Даже обыкновенных отношений артистки с поклонницей у нас с Варзер не получилось — из-за меня. Я не только тогда, но долго после не умела разговаривать, вести беседу с людьми, которые не брали на себя инициативу в разговоре, и когда я говорила, я, подделываясь под банальность собеседников, произносила уж совсем скучнейшие банальности. К тому же при Варзер я совсем лишалась дара речи, я заранее придумывала, что ей скажу, и все равно ничего путного не вылезало из моего рта. Пруст считает, что любящий человек скучен для любимого, но нелюбящего, потому что любимый видит в любящем только себя, свое отражение. «Изумруд мой бриллиантовый» лесковской Грушеньки.

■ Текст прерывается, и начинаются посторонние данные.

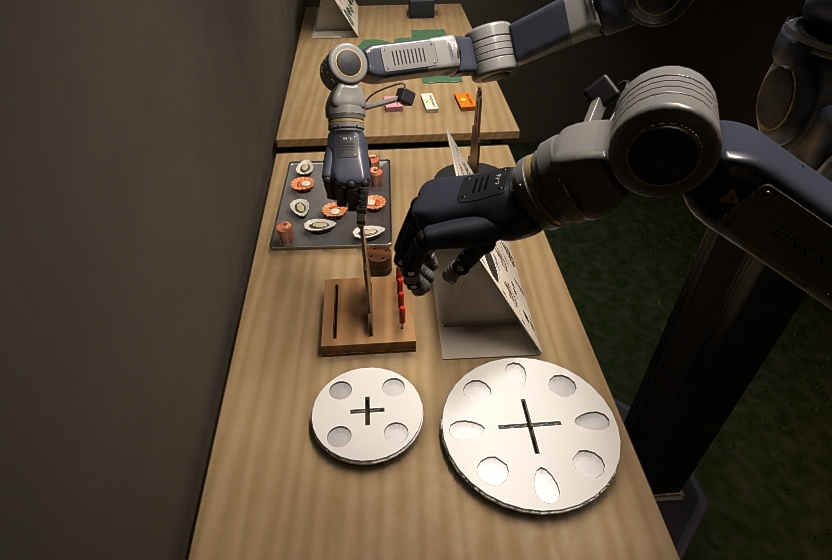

Если бы Варзер продолжала быть со мной ласковой, у меня не образовался бы постоянный фон страдания от отвергнутости, но Варзер опять приняла холодный тон, от которого мое существо съеживалось. Она никогда больше не говорила со мной ласково, и я думала, что ей неприятно, что я иду рядом с ней.

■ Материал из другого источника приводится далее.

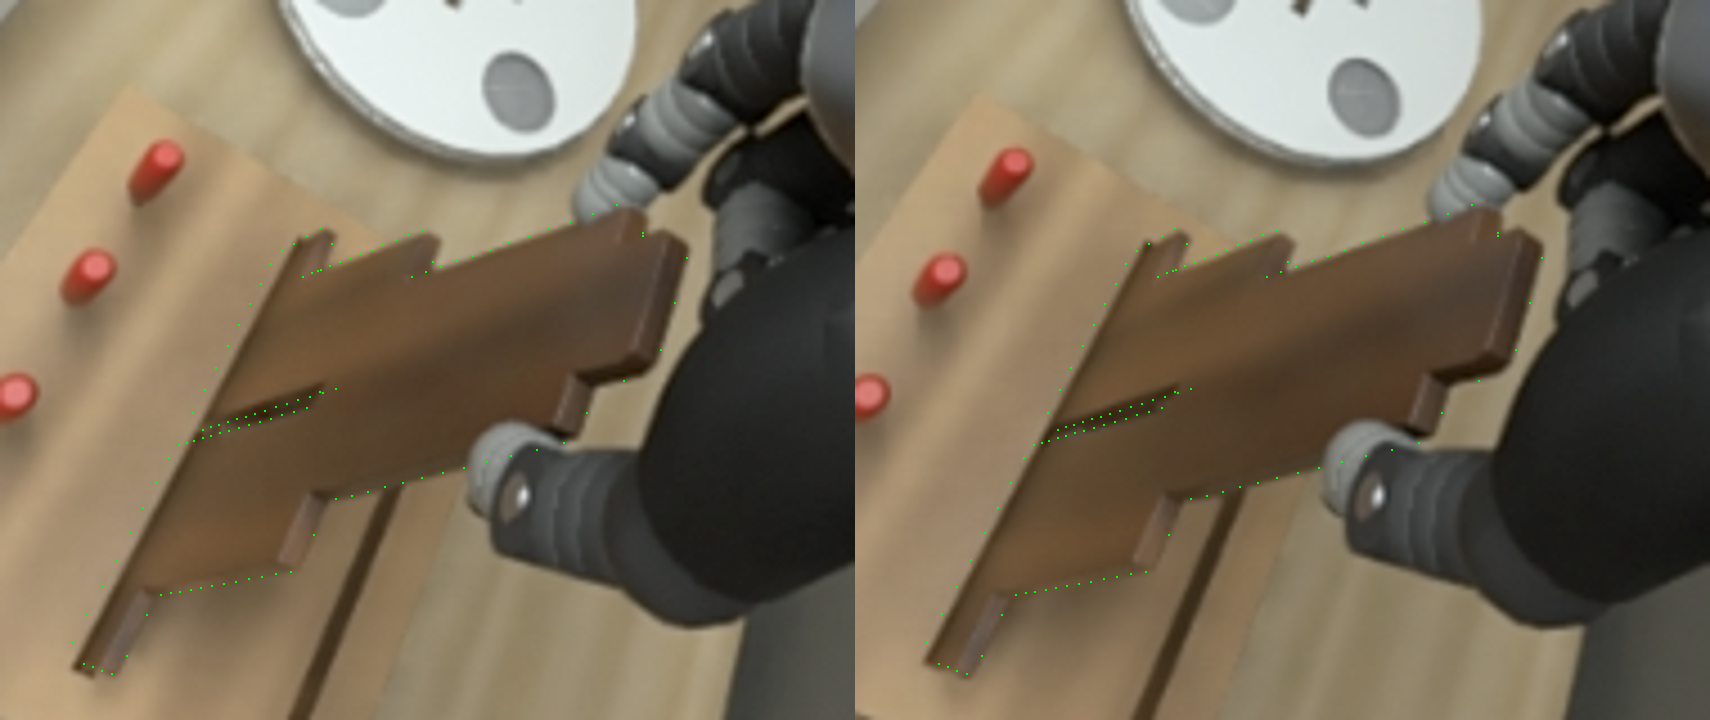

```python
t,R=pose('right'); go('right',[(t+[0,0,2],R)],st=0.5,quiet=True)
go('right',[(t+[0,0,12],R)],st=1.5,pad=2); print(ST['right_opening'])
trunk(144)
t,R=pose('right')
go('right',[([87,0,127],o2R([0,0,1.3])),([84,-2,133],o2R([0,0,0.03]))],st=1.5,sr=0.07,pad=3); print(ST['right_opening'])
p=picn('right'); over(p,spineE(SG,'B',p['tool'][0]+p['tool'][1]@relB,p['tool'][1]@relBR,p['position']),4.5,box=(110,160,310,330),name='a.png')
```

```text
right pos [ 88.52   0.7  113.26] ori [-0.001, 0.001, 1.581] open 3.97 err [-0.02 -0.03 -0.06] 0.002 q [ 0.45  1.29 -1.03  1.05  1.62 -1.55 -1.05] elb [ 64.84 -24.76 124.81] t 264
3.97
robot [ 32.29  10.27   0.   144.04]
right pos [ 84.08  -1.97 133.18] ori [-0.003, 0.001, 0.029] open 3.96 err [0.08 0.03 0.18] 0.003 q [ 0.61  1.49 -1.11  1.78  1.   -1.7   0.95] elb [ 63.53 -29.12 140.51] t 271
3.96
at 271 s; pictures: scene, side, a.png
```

Почти все, с кем мне тогда приходилось иметь дело, обманывали, были грубы или холодны (а холодность я воспринимала как неприязнь). Было так мало случаев, когда кто-то отнесся ко мне по-человечески.

Я вздумала поступить в ГИТИС на театроведческое отделение, и когда пошла туда узнавать об условиях приема, я ждала, что уж там-то, куда идут девочки поступать на актерское отделение, меня будут третировать, как собаку. И вовсе нет: женщина в приемной комиссии с удивившей меня симпатией, как будто я никого не хуже, сказала мне, что надо представить отзыв о советской пьесе (отчего я не поступила в ГИТИС: о «Днях Турбиных» я не вспомнила, потому что они не казались мне советской пьесой, а больше ничего я не видела).

Позже, когда я училась на третьем курсе (после отмены карточек), в столовой недалеко от Библиотеки иностранной литературы, в переулке около Кропоткинской улицы, во дворе, я заказала одно второе, без первого. Обычно приходилось ждать, пока первое будет принесено и съедено (официанткам неудобно брать одновременно «супа» и вторые блюда), но, удивительное дело, подавальщица принесла мое второе вместе с тарелками супа и вопрошала: «У кого нет первого?» Я была просто тронута таким вниманием.

Вот что запомнилось.


Мои разговоры с Варзер были замечательно бессодержательны и бесцветны. Я деревенела, подходя к ней, мне хотелось убежать от ожидания боли и разочарования. Я не знала, что сказать, кроме: «Вы будете играть в «Пиквикском клубе»? А в «Анне Карениной»?» — «Да». «Нет». Варзер от себя ничего не говорила, могла идти молча. Кроме этого, «здравствуйте» и «до свидания». Но я старалась запомнить слово в слово эти диалоги. Я повторяла их девочкам, и Нонка посоветовала записывать их. Я начала с диалогов, к диалогам прибавилось выражение моих чувств — получился дневник. Но он предназначался для чтения посторонними — я давала читать его девочкам, чтобы они восхищались моими бурными чувствами. Но бурные чувства нашли себе и другой выход. Я догадалась или узнала, что никакой подруги — любовницы Лемешева у Нонки нет. Это вранье привело меня в ярость. Когда Нонка пришла ко мне, я закричала, что она все выдумала. Она никакого раскаяния не выразила, даже смущения было мало, и назвала меня ненормальной. Я приподняла стул, вроде чтобы ее ударить, двинула стулом в ее сторону, но не ударила (ведь я действовала сознательно). Она ушла, оскорбленная, мы долго не виделись, потом помирились — Нонка сделала первый шаг.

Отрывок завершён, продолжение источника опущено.